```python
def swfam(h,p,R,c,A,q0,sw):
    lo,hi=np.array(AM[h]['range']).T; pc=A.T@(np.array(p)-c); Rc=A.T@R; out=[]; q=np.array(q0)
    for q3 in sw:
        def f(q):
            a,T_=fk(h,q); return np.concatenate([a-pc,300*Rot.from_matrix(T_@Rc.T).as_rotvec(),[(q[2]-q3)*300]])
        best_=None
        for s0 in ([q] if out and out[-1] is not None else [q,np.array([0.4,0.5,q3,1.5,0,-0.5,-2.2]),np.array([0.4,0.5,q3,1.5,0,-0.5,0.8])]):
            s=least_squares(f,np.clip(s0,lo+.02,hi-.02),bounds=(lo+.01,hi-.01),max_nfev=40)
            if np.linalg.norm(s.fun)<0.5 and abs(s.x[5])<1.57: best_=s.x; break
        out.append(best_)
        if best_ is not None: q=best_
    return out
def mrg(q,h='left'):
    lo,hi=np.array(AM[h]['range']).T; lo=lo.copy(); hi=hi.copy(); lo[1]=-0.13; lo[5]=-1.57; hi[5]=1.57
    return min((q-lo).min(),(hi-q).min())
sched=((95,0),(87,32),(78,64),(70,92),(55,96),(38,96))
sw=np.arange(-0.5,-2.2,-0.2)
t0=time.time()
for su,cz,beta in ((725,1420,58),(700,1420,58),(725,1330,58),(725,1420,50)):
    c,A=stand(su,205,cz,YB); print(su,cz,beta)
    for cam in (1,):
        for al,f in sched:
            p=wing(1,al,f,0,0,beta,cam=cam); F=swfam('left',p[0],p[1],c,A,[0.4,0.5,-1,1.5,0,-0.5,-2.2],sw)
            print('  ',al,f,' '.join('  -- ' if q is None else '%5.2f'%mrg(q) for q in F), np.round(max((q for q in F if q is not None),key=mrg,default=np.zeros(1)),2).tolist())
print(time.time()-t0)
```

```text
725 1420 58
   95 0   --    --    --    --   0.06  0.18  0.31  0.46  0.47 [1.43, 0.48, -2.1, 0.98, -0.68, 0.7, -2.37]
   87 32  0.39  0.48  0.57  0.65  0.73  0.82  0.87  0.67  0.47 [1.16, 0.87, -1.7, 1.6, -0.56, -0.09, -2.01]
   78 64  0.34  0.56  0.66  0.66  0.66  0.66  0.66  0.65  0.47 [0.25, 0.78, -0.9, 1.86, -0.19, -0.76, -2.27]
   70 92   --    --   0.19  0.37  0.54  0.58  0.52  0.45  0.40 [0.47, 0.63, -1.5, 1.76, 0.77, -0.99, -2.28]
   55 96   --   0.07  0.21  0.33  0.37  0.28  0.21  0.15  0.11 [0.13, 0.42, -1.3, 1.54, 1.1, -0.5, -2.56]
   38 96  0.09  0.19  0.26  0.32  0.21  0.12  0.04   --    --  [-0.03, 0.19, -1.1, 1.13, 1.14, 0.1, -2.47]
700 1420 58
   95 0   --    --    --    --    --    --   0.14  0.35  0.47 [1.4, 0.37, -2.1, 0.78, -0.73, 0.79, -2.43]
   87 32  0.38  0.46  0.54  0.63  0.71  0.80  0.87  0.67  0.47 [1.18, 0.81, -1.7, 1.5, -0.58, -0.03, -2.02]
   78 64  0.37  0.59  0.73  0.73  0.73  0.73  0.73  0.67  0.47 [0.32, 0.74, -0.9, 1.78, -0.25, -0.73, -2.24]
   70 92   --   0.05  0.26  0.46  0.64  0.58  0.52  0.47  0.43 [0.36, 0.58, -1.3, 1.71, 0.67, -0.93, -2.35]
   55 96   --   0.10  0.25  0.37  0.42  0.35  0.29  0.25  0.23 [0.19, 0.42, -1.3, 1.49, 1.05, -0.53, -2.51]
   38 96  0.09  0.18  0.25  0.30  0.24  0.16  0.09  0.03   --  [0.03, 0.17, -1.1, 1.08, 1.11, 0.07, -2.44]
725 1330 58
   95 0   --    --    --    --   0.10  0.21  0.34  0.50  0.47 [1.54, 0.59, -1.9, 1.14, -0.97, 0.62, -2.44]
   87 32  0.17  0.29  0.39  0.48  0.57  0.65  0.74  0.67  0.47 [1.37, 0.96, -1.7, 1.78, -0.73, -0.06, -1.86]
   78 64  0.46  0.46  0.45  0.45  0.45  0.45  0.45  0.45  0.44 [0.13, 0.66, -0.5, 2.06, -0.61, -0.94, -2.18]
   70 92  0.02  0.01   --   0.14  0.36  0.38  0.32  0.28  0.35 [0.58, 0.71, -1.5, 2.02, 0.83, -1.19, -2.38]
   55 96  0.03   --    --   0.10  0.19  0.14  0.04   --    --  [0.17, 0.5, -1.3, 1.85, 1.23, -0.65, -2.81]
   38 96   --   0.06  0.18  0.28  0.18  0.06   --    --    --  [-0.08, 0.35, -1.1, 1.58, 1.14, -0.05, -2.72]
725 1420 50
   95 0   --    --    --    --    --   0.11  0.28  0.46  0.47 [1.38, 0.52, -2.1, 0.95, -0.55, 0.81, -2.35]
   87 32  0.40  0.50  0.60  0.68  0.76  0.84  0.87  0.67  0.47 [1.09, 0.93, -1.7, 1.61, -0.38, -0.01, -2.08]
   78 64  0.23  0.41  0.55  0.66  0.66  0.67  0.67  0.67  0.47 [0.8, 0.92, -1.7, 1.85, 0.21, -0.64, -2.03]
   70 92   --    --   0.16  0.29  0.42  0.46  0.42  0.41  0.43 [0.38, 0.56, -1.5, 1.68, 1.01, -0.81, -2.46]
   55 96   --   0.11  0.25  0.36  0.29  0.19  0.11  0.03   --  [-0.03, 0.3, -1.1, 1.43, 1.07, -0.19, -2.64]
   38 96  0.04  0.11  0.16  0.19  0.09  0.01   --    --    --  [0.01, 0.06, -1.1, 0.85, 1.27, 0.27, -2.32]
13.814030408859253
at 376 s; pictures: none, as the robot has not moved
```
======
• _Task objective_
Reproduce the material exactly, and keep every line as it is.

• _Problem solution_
```python
def swfam(h,p,R,c,A,q0,sw):
    lo,hi=np.array(AM[h]['range']).T; pc=A.T@(np.array(p)-c); Rc=A.T@R; out=[]; q=np.array(q0)
    for q3 in sw:
        def f(q):
            a,T_=fk(h,q); return np.concatenate([a-pc,300*Rot.from_matrix(T_@Rc.T).as_rotvec(),[(q[2]-q3)*300]])
        best_=None
        for s0 in ([q] if out and out[-1] is not None else [q,np.array([0.4,0.5,q3,1.5,0,-0.5,-2.2]),np.array([0.4,0.5,q3,1.5,0,-0.5,0.8])]):
            s=least_squares(f,np.clip(s0,lo+.02,hi-.02),bounds=(lo+.01,hi-.01),max_nfev=40)
            if np.linalg.norm(s.fun)<0.5 and abs(s.x[5])<1.57: best_=s.x; break
        out.append(best_)
        if best_ is not None: q=best_
    return out
def mrg(q,h='left'):
    lo,hi=np.array(AM[h]['range']).T; lo=lo.copy(); hi=hi.copy(); lo[1]=-0.13; lo[5]=-1.57; hi[5]=1.57
    return min((q-lo).min(),(hi-q).min())
sched=((95,0),(87,32),(78,64),(70,92),(55,96),(38,96))
sw=np.arange(-0.5,-2.2,-0.2)
t0=time.time()
for su,cz,beta in ((725,1420,58),(700,1420,58),(725,1330,58),(725,1420,50)):
    c,A=stand(su,205,cz,YB); print(su,cz,beta)
    for cam in (1,):
        for al,f in sched:
            p=wing(1,al,f,0,0,beta,cam=cam); F=swfam('left',p[0],p[1],c,A,[0.4,0.5,-1,1.5,0,-0.5,-2.2],sw)
            print('  ',al,f,' '.join('  -- ' if q is None else '%5.2f'%mrg(q) for q in F), np.round(max((q for q in F if q is not None),key=mrg,default=np.zeros(1)),2).tolist())
print(time.time()-t0)
```

```text
725 1420 58
   95 0   --    --    --    --   0.06  0.18  0.31  0.46  0.47 [1.43, 0.48, -2.1, 0.98, -0.68, 0.7, -2.37]
   87 32  0.39  0.48  0.57  0.65  0.73  0.82  0.87  0.67  0.47 [1.16, 0.87, -1.7, 1.6, -0.56, -0.09, -2.01]
   78 64  0.34  0.56  0.66  0.66  0.66  0.66  0.66  0.65  0.47 [0.25, 0.78, -0.9, 1.86, -0.19, -0.76, -2.27]
   70 92   --    --   0.19  0.37  0.54  0.58  0.52  0.45  0.40 [0.47, 0.63, -1.5, 1.76, 0.77, -0.99, -2.28]
   55 96   --   0.07  0.21  0.33  0.37  0.28  0.21  0.15  0.11 [0.13, 0.42, -1.3, 1.54, 1.1, -0.5, -2.56]
   38 96  0.09  0.19  0.26  0.32  0.21  0.12  0.04   --    --  [-0.03, 0.19, -1.1, 1.13, 1.14, 0.1, -2.47]
700 1420 58
   95 0   --    --    --    --    --    --   0.14  0.35  0.47 [1.4, 0.37, -2.1, 0.78, -0.73, 0.79, -2.43]
   87 32  0.38  0.46  0.54  0.63  0.71  0.80  0.87  0.67  0.47 [1.18, 0.81, -1.7, 1.5, -0.58, -0.03, -2.02]
   78 64  0.37  0.59  0.73  0.73  0.73  0.73  0.73  0.67  0.47 [0.32, 0.74, -0.9, 1.78, -0.25, -0.73, -2.24]
   70 92   --   0.05  0.26  0.46  0.64  0.58  0.52  0.47  0.43 [0.36, 0.58, -1.3, 1.71, 0.67, -0.93, -2.35]
   55 96   --   0.10  0.25  0.37  0.42  0.35  0.29  0.25  0.23 [0.19, 0.42, -1.3, 1.49, 1.05, -0.53, -2.51]
   38 96  0.09  0.18  0.25  0.30  0.24  0.16  0.09  0.03   --  [0.03, 0.17, -1.1, 1.08, 1.11, 0.07, -2.44]
725 1330 58
   95 0   --    --    --    --   0.10  0.21  0.34  0.50  0.47 [1.54, 0.59, -1.9, 1.14, -0.97, 0.62, -2.44]
   87 32  0.17  0.29  0.39  0.48  0.57  0.65  0.74  0.67  0.47 [1.37, 0.96, -1.7, 1.78, -0.73, -0.06, -1.86]
   78 64  0.46  0.46  0.45  0.45  0.45  0.45  0.45  0.45  0.44 [0.13, 0.66, -0.5, 2.06, -0.61, -0.94, -2.18]
   70 92  0.02  0.01   --   0.14  0.36  0.38  0.32  0.28  0.35 [0.58, 0.71, -1.5, 2.02, 0.83, -1.19, -2.38]
   55 96  0.03   --    --   0.10  0.19  0.14  0.04   --    --  [0.17, 0.5, -1.3, 1.85, 1.23, -0.65, -2.81]
   38 96   --   0.06  0.18  0.28  0.18  0.06   --    --    --  [-0.08, 0.35, -1.1, 1.58, 1.14, -0.05, -2.72]
725 1420 50
   95 0   --    --    --    --    --   0.11  0.28  0.46  0.47 [1.38, 0.52, -2.1, 0.95, -0.55, 0.81, -2.35]
   87 32  0.40  0.50  0.60  0.68  0.76  0.84  0.87  0.67  0.47 [1.09, 0.93, -1.7, 1.61, -0.38, -0.01, -2.08]
   78 64  0.23  0.41  0.55  0.66  0.66  0.67  0.67  0.67  0.47 [0.8, 0.92, -1.7, 1.85, 0.21, -0.64, -2.03]
   70 92   --    --   0.16  0.29  0.42  0.46  0.42  0.41  0.43 [0.38, 0.56, -1.5, 1.68, 1.01, -0.81, -2.46]
   55 96   --   0.11  0.25  0.36  0.29  0.19  0.11  0.03   --  [-0.03, 0.3, -1.1, 1.43, 1.07, -0.19, -2.64]
   38 96  0.04  0.11  0.16  0.19  0.09  0.01   --    --    --  [0.01, 0.06, -1.1, 0.85, 1.27, 0.27, -2.32]
13.814030408859253
at 376 s; pictures: none, as the robot has not moved
```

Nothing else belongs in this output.